Wishing you a wonderful Birthday CL!!! Thank you for this blog it has been a window for me seeing and understanding a narc cheater and the disorder that comes with it. Tuesday will come for me at some point and that will be my ‘birth’ day. Believe me, this marriage vagina is one I am dying to exit! 🙂
I love CL❗️I pray every day for her too. wHen I feel week I remember her story of saving money and moving in a few months. I read all her stories in order. I went to the doctor and followed her instruction to the “T” you CN are the only one that knows my story not even my mom or relatives. I am just waiting to “scape” like Houdini …. I just want to walk out on my feet and not wait for $$ from the f&/@ing bastard. NO MC just CN & CL keep me going week by week!
Happy birthday, CL! Thanks for all the hard work you have poured into this site and this community!

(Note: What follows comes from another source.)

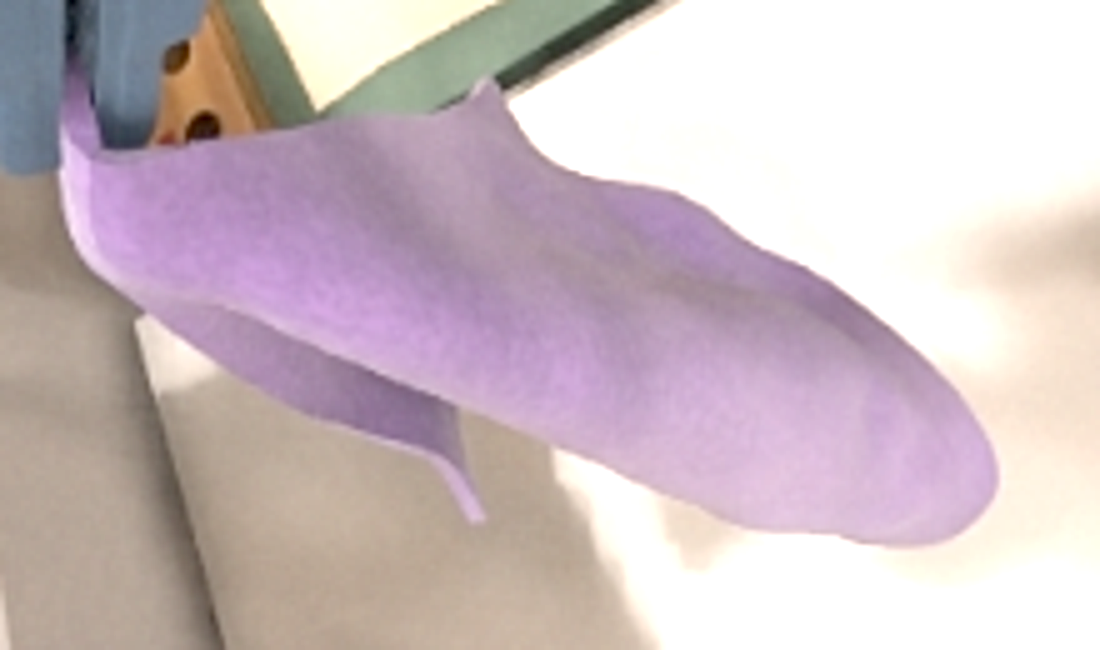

Happy birthday Tracy! I am so grateful for your sharing your experiences and insights so publicly. Your site has been a godsend to me the past 8 months since my STBXH left me and our three young children. Everything described here is what I went through. Before finding your site, I felt so alone in the surreal experiences I went through on multiple DDays and fake reconciliation. I also turned 40 this year like many of the writers. For my 39th birthday, my STBXH went shopping for my present with the woman who was his AP. I didn’t know she was AP at the time (she was a married friend of mine) but something made me very uncomfortable about it. He always made me feel like I was crazy for being suspicious – your comment about feeling relief when you find out it is true that your partner is cheating spoke to me – I finally knew I wasn’t crazy. My divorce lawyer had me hire a private investigator and I learned about the AP and that he was cheating on the AP with a 20 year old (he is 41). Anyway, I just wanted to thank you for helping me put into perspective what I’ve bren through and give me hope for a better future. Wishing you all the best!

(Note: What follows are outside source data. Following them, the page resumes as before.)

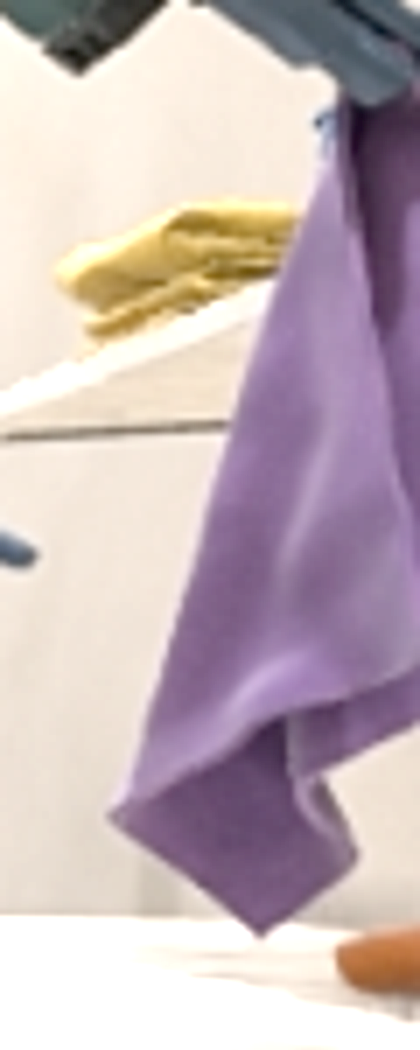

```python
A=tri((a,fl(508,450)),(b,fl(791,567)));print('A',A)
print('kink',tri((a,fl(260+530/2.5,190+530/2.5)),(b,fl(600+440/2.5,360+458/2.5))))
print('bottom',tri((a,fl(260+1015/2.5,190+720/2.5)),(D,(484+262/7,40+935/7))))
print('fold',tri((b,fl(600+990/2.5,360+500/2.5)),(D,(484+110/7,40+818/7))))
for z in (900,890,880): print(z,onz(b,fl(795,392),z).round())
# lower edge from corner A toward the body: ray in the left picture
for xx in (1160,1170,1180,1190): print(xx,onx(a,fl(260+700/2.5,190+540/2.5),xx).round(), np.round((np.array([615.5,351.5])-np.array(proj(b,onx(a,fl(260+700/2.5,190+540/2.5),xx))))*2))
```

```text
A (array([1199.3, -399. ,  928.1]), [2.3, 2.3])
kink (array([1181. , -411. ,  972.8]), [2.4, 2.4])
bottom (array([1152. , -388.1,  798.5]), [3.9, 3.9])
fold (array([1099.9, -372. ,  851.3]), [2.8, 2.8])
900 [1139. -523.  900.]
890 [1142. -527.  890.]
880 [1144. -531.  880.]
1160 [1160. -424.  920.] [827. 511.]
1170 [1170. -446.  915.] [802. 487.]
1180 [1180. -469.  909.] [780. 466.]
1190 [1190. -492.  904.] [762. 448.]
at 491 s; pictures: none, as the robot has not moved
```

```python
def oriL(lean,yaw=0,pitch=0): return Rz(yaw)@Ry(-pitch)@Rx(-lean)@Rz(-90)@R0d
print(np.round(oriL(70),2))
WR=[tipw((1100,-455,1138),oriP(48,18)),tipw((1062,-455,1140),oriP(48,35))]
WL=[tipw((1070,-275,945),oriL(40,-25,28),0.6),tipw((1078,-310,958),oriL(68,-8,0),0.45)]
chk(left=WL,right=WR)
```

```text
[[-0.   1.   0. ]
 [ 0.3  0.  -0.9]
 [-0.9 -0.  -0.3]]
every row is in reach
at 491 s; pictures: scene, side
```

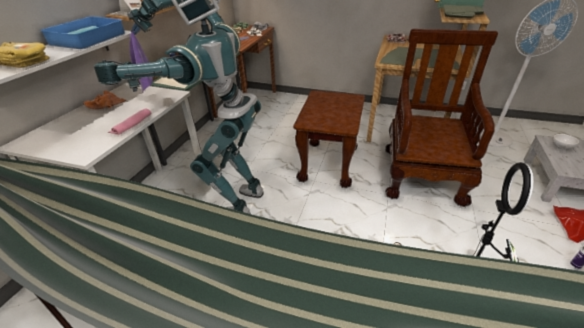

There are very few sayings that have stuck with me over the years. Someone quoting “Codependency is the addiction to the POTENTIAL of things” is what first drew me to check out your site. I still believe it’s quite brilliant and quite true. Happy belated Birthday CL. Thank you so much for doing what you do and telling it like it is.
Happy Birthday, Tracy. I always felt September babies were after thoughts of passion during New Years celebrations.
Hope it was a delightful one this year!